Whatever the journey is right now, whatever the dream – big or small, we can rest assured that (as another friend said, and I re-quote frequently) God wastes nothing.  If you believe Him to be the God of all the details (and I definitely do) then you get this statement.  He will put all our experiences to use – especially when we let Him.

And just think…

like with the overnight successes… one morning we could wake up to find a day where a dream or two will come true.  The sleep might have been fitful or beautifully restful, but the morning brings word of His unfailing love.  And with that the hope of dreams realised.

Busy Weekend

This weekend is yet another busy weekend, but one that I am really looking forward to.  The overwhelming event of the weekend is Marked By Love going to North York Temple in Toronto for the Palm Sunday service, and all the rehearsals that go with that.  But definitely looking forward to singing together and celebrating… I will marvel yet again at how it all plays out, I am sure.  There are many things that seem exciting possibilities, so that adds to the anticipation even in all of the busy-ness.

I’ve already been out for a fine meal with friends and tried orange roughy for the first time.  I really enjoyed it, but may never have it again after reading a little about it.  We’ll see… a little anti-climactic there!  But the company was great too… better than the food.  The restaurant itself I also feel that I can and should recommend.

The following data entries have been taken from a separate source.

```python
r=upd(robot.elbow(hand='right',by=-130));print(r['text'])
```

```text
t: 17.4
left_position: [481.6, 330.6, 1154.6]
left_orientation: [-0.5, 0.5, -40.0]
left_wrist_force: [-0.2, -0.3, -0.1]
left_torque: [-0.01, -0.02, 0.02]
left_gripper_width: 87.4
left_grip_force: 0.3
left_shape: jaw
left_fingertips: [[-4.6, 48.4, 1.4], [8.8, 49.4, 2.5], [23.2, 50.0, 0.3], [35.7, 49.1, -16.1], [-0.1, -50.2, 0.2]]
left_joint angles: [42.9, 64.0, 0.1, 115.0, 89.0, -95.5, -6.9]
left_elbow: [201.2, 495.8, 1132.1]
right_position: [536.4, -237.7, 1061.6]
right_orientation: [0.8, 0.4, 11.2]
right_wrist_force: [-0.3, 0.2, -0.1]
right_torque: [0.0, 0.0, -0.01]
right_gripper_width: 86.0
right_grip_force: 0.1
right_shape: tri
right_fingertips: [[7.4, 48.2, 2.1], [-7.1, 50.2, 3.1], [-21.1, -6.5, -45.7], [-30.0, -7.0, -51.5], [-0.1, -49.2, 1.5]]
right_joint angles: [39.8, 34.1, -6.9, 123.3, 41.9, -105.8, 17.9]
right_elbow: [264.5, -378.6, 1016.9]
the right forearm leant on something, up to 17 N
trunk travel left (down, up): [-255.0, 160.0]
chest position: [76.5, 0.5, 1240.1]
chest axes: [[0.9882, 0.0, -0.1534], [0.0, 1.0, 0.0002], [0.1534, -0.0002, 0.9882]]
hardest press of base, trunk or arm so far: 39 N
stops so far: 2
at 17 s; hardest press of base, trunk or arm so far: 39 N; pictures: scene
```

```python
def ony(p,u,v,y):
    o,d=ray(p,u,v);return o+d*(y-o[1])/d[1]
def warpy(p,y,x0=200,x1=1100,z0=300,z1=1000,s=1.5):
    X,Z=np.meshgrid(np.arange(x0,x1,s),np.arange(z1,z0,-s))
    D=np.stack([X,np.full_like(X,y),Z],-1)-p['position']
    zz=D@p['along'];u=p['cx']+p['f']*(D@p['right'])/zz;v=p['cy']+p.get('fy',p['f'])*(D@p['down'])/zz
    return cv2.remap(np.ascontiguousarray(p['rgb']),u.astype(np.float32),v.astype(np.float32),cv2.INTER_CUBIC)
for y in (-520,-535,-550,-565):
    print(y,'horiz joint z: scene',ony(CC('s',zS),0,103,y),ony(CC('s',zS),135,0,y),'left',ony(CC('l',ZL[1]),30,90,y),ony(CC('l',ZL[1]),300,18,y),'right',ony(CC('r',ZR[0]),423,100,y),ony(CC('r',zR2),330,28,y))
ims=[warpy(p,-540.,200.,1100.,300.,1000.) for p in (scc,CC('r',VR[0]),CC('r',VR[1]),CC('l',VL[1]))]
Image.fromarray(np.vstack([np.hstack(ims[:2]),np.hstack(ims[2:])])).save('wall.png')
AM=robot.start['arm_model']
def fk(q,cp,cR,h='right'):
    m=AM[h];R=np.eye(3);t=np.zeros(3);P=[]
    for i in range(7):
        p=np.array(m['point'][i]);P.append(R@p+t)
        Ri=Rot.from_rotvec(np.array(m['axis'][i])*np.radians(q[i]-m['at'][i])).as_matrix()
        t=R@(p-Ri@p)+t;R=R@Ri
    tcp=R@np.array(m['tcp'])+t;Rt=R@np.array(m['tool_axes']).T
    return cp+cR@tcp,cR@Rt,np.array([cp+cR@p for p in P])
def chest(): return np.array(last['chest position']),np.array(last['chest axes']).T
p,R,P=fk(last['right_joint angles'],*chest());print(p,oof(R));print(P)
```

Saturday is “my” girl Allison’s 5th birthday.  That is very unbelievable news to me.  It seems like it was just the other day that she was born.  Of all of my sister’s kids, she was the one I held the earliest, and she might even be the most like me in many ways.  (Scary…. probably for both of us.)  Anyway, we’re going out for breakfast in the morning, so I really shouldn’t still be up.  But I’m looking forward to that… really hoping that she’ll enjoy it too.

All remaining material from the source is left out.